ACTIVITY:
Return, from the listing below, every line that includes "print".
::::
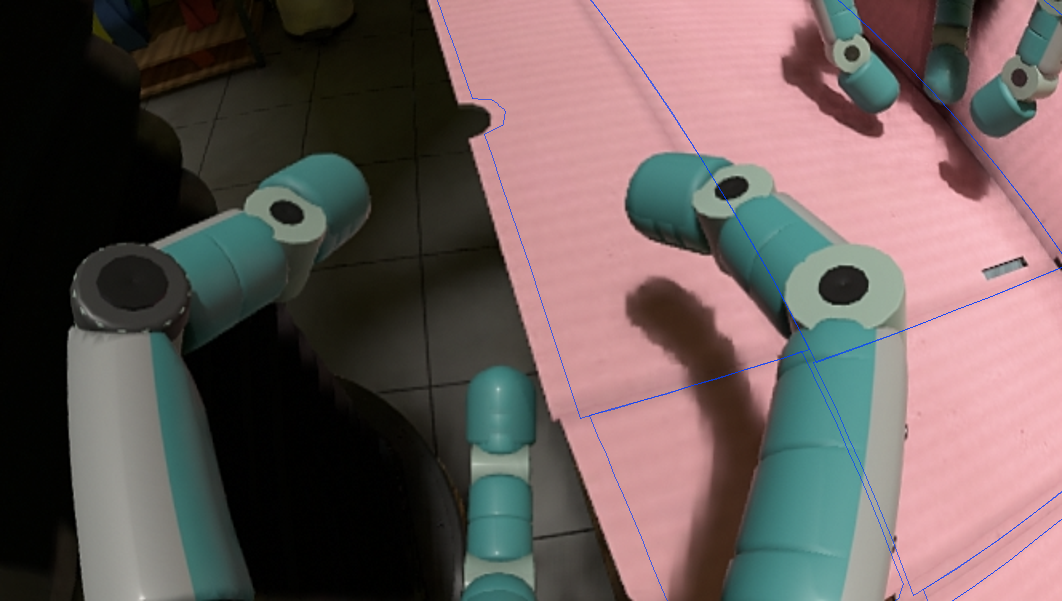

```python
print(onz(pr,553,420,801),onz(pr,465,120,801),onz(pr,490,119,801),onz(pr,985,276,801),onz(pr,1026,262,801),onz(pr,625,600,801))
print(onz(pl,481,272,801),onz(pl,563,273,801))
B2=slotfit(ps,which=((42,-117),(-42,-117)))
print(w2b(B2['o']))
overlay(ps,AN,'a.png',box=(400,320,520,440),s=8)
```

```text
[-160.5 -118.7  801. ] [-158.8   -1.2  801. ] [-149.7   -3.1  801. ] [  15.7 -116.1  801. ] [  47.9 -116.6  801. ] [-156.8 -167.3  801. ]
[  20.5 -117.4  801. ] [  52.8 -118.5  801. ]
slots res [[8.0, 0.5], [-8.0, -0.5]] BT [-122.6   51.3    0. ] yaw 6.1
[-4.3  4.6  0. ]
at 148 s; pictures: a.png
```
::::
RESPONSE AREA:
print(onz(pr,553,420,801),onz(pr,465,120,801),onz(pr,490,119,801),onz(pr,985,276,801),onz(pr,1026,262,801),onz(pr,625,600,801))
print(onz(pl,481,272,801),onz(pl,563,273,801))
print(w2b(B2['o']))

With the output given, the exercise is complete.